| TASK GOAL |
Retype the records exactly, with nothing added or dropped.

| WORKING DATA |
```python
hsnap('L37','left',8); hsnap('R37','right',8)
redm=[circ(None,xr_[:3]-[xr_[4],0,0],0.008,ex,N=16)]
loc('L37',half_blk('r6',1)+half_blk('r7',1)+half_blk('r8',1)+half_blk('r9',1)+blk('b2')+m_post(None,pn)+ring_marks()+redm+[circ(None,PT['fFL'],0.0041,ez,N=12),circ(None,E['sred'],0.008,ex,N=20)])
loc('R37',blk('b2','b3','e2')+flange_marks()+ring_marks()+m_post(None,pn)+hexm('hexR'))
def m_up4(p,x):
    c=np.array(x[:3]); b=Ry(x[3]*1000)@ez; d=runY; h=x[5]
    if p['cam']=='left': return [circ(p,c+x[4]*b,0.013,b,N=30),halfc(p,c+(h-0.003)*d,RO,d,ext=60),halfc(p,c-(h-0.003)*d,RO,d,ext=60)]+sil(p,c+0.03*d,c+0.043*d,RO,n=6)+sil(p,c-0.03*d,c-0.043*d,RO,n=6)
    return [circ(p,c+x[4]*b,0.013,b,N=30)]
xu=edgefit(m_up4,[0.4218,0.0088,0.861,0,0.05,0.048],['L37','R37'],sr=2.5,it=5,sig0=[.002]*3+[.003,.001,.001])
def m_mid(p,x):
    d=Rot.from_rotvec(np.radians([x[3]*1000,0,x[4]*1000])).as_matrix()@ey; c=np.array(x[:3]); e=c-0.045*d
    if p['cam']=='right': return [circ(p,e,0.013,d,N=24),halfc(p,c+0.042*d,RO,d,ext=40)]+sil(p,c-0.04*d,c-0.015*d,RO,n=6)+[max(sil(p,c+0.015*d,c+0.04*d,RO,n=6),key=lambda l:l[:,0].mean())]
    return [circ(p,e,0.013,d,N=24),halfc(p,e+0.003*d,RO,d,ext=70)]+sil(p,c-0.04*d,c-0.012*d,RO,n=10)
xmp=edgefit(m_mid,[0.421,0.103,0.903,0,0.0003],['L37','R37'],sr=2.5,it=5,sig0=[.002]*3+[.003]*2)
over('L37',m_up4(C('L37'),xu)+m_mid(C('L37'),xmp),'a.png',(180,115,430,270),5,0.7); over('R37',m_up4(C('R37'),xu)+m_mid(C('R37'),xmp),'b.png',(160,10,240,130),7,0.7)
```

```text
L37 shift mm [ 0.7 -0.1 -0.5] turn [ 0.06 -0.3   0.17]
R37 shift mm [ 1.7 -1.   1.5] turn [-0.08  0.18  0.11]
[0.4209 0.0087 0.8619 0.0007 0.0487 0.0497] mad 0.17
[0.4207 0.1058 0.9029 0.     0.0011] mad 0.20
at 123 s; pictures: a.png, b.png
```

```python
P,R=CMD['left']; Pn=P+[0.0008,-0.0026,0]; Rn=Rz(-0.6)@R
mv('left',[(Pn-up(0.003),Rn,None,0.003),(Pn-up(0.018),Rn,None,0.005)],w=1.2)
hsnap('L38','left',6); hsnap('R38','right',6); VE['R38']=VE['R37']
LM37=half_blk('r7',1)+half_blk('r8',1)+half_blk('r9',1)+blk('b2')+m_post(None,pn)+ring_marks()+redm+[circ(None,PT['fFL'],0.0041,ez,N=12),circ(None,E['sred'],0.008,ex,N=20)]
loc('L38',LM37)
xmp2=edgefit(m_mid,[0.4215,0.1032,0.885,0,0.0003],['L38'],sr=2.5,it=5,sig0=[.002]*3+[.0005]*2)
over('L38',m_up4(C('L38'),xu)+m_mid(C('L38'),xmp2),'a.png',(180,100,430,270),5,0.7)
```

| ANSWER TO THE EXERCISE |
```python
hsnap('L37','left',8); hsnap('R37','right',8)
redm=[circ(None,xr_[:3]-[xr_[4],0,0],0.008,ex,N=16)]
loc('L37',half_blk('r6',1)+half_blk('r7',1)+half_blk('r8',1)+half_blk('r9',1)+blk('b2')+m_post(None,pn)+ring_marks()+redm+[circ(None,PT['fFL'],0.0041,ez,N=12),circ(None,E['sred'],0.008,ex,N=20)])
loc('R37',blk('b2','b3','e2')+flange_marks()+ring_marks()+m_post(None,pn)+hexm('hexR'))
def m_up4(p,x):
    c=np.array(x[:3]); b=Ry(x[3]*1000)@ez; d=runY; h=x[5]
    if p['cam']=='left': return [circ(p,c+x[4]*b,0.013,b,N=30),halfc(p,c+(h-0.003)*d,RO,d,ext=60),halfc(p,c-(h-0.003)*d,RO,d,ext=60)]+sil(p,c+0.03*d,c+0.043*d,RO,n=6)+sil(p,c-0.03*d,c-0.043*d,RO,n=6)
    return [circ(p,c+x[4]*b,0.013,b,N=30)]
xu=edgefit(m_up4,[0.4218,0.0088,0.861,0,0.05,0.048],['L37','R37'],sr=2.5,it=5,sig0=[.002]*3+[.003,.001,.001])
def m_mid(p,x):
    d=Rot.from_rotvec(np.radians([x[3]*1000,0,x[4]*1000])).as_matrix()@ey; c=np.array(x[:3]); e=c-0.045*d
    if p['cam']=='right': return [circ(p,e,0.013,d,N=24),halfc(p,c+0.042*d,RO,d,ext=40)]+sil(p,c-0.04*d,c-0.015*d,RO,n=6)+[max(sil(p,c+0.015*d,c+0.04*d,RO,n=6),key=lambda l:l[:,0].mean())]
    return [circ(p,e,0.013,d,N=24),halfc(p,e+0.003*d,RO,d,ext=70)]+sil(p,c-0.04*d,c-0.012*d,RO,n=10)
xmp=edgefit(m_mid,[0.421,0.103,0.903,0,0.0003],['L37','R37'],sr=2.5,it=5,sig0=[.002]*3+[.003]*2)
over('L37',m_up4(C('L37'),xu)+m_mid(C('L37'),xmp),'a.png',(180,115,430,270),5,0.7); over('R37',m_up4(C('R37'),xu)+m_mid(C('R37'),xmp),'b.png',(160,10,240,130),7,0.7)
```

```text
L37 shift mm [ 0.7 -0.1 -0.5] turn [ 0.06 -0.3   0.17]
R37 shift mm [ 1.7 -1.   1.5] turn [-0.08  0.18  0.11]
[0.4209 0.0087 0.8619 0.0007 0.0487 0.0497] mad 0.17
[0.4207 0.1058 0.9029 0.     0.0011] mad 0.20
at 123 s; pictures: a.png, b.png
```

```python
P,R=CMD['left']; Pn=P+[0.0008,-0.0026,0]; Rn=Rz(-0.6)@R
mv('left',[(Pn-up(0.003),Rn,None,0.003),(Pn-up(0.018),Rn,None,0.005)],w=1.2)
hsnap('L38','left',6); hsnap('R38','right',6); VE['R38']=VE['R37']
LM37=half_blk('r7',1)+half_blk('r8',1)+half_blk('r9',1)+blk('b2')+m_post(None,pn)+ring_marks()+redm+[circ(None,PT['fFL'],0.0041,ez,N=12),circ(None,E['sred'],0.008,ex,N=20)]
loc('L38',LM37)
xmp2=edgefit(m_mid,[0.4215,0.1032,0.885,0,0.0003],['L38'],sr=2.5,it=5,sig0=[.002]*3+[.0005]*2)
over('L38',m_up4(C('L38'),xu)+m_mid(C('L38'),xmp2),'a.png',(180,100,430,270),5,0.7)
```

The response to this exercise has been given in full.